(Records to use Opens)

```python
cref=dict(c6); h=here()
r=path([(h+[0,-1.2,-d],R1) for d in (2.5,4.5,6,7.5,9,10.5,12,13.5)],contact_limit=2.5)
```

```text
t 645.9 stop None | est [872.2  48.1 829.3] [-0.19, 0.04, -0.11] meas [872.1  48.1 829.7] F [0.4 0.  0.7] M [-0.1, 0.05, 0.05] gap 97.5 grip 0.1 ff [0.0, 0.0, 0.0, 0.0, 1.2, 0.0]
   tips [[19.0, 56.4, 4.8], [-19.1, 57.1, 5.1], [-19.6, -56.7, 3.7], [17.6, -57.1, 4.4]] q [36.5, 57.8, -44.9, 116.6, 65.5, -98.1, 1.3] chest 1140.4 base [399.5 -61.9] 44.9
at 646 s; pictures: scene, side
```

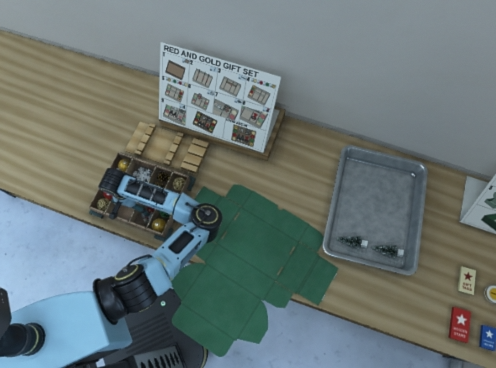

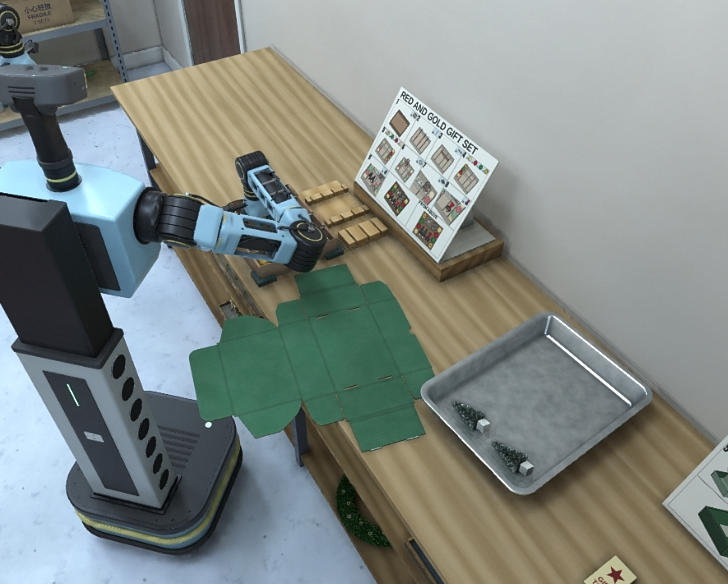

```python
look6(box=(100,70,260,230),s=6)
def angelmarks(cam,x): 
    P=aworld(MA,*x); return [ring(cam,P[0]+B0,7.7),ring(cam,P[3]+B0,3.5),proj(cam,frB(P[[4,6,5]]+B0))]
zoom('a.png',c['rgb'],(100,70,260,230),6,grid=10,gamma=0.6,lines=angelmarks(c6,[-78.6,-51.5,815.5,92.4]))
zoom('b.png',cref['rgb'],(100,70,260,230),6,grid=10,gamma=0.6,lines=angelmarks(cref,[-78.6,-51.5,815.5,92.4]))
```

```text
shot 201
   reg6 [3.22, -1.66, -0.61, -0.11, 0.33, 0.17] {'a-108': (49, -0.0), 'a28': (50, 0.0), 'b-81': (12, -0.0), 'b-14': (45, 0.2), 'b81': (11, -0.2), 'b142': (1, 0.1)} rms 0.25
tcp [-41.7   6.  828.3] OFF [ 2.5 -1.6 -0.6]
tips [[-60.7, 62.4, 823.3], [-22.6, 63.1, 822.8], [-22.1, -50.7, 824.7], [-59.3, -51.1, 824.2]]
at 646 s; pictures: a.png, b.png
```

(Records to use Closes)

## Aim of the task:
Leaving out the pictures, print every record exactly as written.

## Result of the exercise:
```python
cref=dict(c6); h=here()
r=path([(h+[0,-1.2,-d],R1) for d in (2.5,4.5,6,7.5,9,10.5,12,13.5)],contact_limit=2.5)
```

```text
t 645.9 stop None | est [872.2  48.1 829.3] [-0.19, 0.04, -0.11] meas [872.1  48.1 829.7] F [0.4 0.  0.7] M [-0.1, 0.05, 0.05] gap 97.5 grip 0.1 ff [0.0, 0.0, 0.0, 0.0, 1.2, 0.0]
   tips [[19.0, 56.4, 4.8], [-19.1, 57.1, 5.1], [-19.6, -56.7, 3.7], [17.6, -57.1, 4.4]] q [36.5, 57.8, -44.9, 116.6, 65.5, -98.1, 1.3] chest 1140.4 base [399.5 -61.9] 44.9
at 646 s; pictures: scene, side
```



```python
look6(box=(100,70,260,230),s=6)
def angelmarks(cam,x): 
    P=aworld(MA,*x); return [ring(cam,P[0]+B0,7.7),ring(cam,P[3]+B0,3.5),proj(cam,frB(P[[4,6,5]]+B0))]
zoom('a.png',c['rgb'],(100,70,260,230),6,grid=10,gamma=0.6,lines=angelmarks(c6,[-78.6,-51.5,815.5,92.4]))
zoom('b.png',cref['rgb'],(100,70,260,230),6,grid=10,gamma=0.6,lines=angelmarks(cref,[-78.6,-51.5,815.5,92.4]))
```

```text
shot 201
   reg6 [3.22, -1.66, -0.61, -0.11, 0.33, 0.17] {'a-108': (49, -0.0), 'a28': (50, 0.0), 'b-81': (12, -0.0), 'b-14': (45, 0.2), 'b81': (11, -0.2), 'b142': (1, 0.1)} rms 0.25
tcp [-41.7   6.  828.3] OFF [ 2.5 -1.6 -0.6]
tips [[-60.7, 62.4, 823.3], [-22.6, 63.1, 822.8], [-22.1, -50.7, 824.7], [-59.3, -51.1, 824.2]]
at 646 s; pictures: a.png, b.png
```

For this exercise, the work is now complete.